Andrea Arcangeli wrote:
On Fri, Jul 27, 2007 at 11:43:23PM -0400, Chris Snook wrote:
I'm pretty sure the point of posting a patch that triples CFS performance
on a certain benchmark and arguably improves the semantics of sched_yield
was to improve CFS. You have a point, but it is a point for a different
thread. I have taken the liberty of starting this thread for you.
I've no real interest in starting or participating in flamewars
(especially the ones not backed by hard numbers). So I adjusted the
subject a bit in the hope the discussion will not degenerate as you
predicted, hope you don't mind.
Not at all. I clearly misread your tone.
I'm pretty sure the point of posting that email was to show the
remaining performance regression with the sched_yield fix applied
too. Given you considered my post both offtopic and inflammatory, I
guess you think it's possible and reasonably easy to fix that
remaining regression without a pluggable scheduler, right? So please
enlighten us on your intend to achieve it.

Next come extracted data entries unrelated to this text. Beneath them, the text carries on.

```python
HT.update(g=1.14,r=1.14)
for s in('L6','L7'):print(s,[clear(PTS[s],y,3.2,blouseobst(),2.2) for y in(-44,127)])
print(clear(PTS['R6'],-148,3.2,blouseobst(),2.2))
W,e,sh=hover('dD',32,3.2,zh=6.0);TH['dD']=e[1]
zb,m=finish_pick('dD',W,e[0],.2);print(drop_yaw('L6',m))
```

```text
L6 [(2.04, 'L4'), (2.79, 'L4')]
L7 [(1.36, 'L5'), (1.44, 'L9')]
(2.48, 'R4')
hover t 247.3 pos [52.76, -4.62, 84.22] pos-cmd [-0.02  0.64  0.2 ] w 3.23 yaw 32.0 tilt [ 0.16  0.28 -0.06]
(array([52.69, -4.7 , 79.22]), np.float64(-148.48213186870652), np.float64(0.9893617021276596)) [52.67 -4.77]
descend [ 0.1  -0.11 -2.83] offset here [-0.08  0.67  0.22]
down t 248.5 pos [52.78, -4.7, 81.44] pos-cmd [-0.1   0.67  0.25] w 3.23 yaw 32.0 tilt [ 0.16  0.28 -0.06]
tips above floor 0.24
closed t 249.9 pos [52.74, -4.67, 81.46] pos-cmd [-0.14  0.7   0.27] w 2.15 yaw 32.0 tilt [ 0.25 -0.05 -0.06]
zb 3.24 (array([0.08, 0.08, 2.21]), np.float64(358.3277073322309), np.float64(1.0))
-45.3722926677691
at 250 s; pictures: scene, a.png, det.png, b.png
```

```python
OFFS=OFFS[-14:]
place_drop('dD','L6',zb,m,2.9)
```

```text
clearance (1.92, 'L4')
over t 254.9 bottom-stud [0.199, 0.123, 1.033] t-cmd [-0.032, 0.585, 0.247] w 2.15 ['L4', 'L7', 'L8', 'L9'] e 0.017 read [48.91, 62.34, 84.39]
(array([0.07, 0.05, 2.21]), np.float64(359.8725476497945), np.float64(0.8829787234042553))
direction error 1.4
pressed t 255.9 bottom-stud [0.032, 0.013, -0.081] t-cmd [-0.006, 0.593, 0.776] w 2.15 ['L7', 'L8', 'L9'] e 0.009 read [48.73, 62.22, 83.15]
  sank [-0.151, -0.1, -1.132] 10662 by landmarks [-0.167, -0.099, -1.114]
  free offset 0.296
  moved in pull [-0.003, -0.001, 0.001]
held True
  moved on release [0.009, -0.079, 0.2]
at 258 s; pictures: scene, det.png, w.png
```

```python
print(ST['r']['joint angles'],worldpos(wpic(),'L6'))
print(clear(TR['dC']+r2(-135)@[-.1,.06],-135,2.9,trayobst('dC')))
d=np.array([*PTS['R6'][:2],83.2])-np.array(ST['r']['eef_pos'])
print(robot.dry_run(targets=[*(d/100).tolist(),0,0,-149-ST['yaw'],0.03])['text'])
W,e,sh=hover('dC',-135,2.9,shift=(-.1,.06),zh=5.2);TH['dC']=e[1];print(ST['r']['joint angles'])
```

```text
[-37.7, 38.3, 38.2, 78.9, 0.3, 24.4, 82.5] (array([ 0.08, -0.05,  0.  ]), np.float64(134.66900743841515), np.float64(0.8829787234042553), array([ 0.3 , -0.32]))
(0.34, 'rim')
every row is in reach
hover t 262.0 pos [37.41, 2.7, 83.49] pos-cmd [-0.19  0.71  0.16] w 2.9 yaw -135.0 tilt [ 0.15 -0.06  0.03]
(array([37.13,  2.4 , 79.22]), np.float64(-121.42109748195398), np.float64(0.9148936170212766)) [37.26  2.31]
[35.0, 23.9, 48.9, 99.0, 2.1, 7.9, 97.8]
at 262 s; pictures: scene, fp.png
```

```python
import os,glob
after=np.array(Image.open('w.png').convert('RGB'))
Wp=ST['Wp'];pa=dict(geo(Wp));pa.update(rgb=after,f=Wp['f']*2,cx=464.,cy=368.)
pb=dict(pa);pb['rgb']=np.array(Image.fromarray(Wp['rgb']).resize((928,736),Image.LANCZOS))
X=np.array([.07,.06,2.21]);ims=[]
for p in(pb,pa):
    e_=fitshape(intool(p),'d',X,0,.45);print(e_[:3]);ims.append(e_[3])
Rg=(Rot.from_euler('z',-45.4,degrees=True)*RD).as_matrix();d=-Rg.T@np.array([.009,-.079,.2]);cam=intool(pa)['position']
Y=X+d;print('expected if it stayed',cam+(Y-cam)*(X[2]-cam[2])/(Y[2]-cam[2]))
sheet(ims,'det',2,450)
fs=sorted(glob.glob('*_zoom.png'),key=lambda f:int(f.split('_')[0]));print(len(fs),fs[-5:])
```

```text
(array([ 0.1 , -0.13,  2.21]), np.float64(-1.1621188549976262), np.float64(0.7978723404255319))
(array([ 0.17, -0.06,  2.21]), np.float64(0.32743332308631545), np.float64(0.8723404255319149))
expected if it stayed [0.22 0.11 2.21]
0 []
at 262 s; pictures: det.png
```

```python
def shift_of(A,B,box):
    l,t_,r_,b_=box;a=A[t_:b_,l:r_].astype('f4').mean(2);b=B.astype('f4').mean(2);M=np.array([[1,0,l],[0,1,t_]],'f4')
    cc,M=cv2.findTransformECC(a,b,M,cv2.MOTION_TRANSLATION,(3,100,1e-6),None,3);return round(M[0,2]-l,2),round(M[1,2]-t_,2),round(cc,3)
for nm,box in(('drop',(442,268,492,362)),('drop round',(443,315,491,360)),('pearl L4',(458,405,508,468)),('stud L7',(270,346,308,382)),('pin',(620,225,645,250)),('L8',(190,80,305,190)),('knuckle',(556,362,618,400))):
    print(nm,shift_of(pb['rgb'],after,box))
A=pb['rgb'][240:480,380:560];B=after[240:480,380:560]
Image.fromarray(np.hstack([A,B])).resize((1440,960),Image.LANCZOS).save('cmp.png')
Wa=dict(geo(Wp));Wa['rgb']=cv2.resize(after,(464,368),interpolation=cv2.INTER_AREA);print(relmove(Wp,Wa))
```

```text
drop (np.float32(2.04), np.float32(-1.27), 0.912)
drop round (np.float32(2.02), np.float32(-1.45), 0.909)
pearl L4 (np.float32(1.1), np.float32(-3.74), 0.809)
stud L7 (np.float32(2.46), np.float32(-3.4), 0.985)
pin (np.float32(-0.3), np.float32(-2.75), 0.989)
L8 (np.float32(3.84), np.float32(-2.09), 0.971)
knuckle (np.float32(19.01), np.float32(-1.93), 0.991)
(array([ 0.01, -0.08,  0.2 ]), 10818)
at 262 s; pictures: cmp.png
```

There are four possibilities that are immediately obvious to me:
a) The remaining difference is due mostly to the algorithmic complexity
of the rbtree algorithm in CFS.
If this is the case, we should be able to vary the test parameters (CPU
count, thread count, etc.) graph the results, and see a roughly
logarithmic divergence between the schedulers as some parameter(s) vary.
If this is the problem, we may be able to fix it with data structure
tweaks or optimized base cases, like how quicksort can be optimized by
using insertion sort below a certain threshold.
b) The remaining difference is due mostly to how the scheduler handles
volanomark.
vmstat can give us a comparison of context switches between O(1), CFS,
and CFS+patch. If the decrease in throughput correlates with an
increase in context switches, we may be able to induce more O(1)-like
behavior by charging tasks for context switch overhead.
c) The remaining difference is due mostly to how the scheduler handles
something other than volanomark.
If context switch count is not the problem, context switch pattern still
could be. I doubt we'd see a 40% difference due to cache misses, but
it's possible. Fortunately, oprofile can sample based on cache misses,
so we can debug this too.
d) The remaining difference is due mostly to some implementation detail
in CFS.
It's possible there's some constant-factor overhead in CFS that is
magnified heavily by the context switching volanomark deliberately
induces. If this is the case, oprofile sampling on clock cycles should
catch it.
Tim --
Since you're already set up to do this benchmarking, would you mind
varying the parameters a bit and collecting vmstat data? If you want to
run oprofile too, that wouldn't hurt.
Also consider the other numbers likely used nptl so they shouldn't be
affected by sched_yield changes.
Sure there is. We can run a fully-functional POSIX OS without using any
block devices at all. We cannot run a fully-functional POSIX OS without a
scheduler. Any feature without which the OS cannot execute userspace code
is sufficiently primitive that somewhere there is a device on which it will
be impossible to debug if that feature fails to initialize. It is quite
reasonable to insist on only having one implementation of such features in
any given kernel build.
Sounds like a red-herring to me... There aren't just pluggable I/O
schedulers in the kernel, there are pluggable packet schedulers too
(see `tc qdisc`). And both are switchable at runtime (not just at boot
time).
Can you run your fully-functional POSIX OS without a packet scheduler
and without an I/O scheduler? I wonder where are you going to
read/write data without HD and network?
If I'm missing both, I'm pretty screwed, but if either one is
functional, I can send something out.
Also those pluggable things don't increase the risk of crash much, if
compared to the complexity of the schedulers.
Whether or not these alternatives belong in the source tree as config-time
options is a political question, but preserving boot-time debugging
capability is a perfectly reasonable technical motivation.
The scheduler is invoked very late in the boot process (printk and
serial console, kdb are working for ages when scheduler kicks in), so
it's fully debuggable (no debugger depends on the scheduler, they run
inside the nmi handler...), I don't really see your point.
I'm more concerned about embedded systems. These are the same people
who want userspace character drivers to control their custom hardware.
Having the robot point to where it hurts is a lot more convenient than
hooking up a JTAG debugger.
And even if there would be a subtle bug in the scheduler you'll never
trigger it at boot with so few tasks and so few context switches.
Sure, but it's the non-subtle bugs that worry me. These are usually
related to low-level hardware setup, so they could miss the mainstream
developers and clobber unsuspecting embedded developers.
I acknowledge that debugging such problems shouldn't be terribly hard on
mainstream systems, but some people are going to want to choose a single
scheduler at build time and avoid the hassle. If we can improve CFS to
be regression-free, and I think we can if we give ourselves a few
percent tolerance and keep tracking down the corner cases, the pluggable
scheduler infrastructure will just be another disused feature.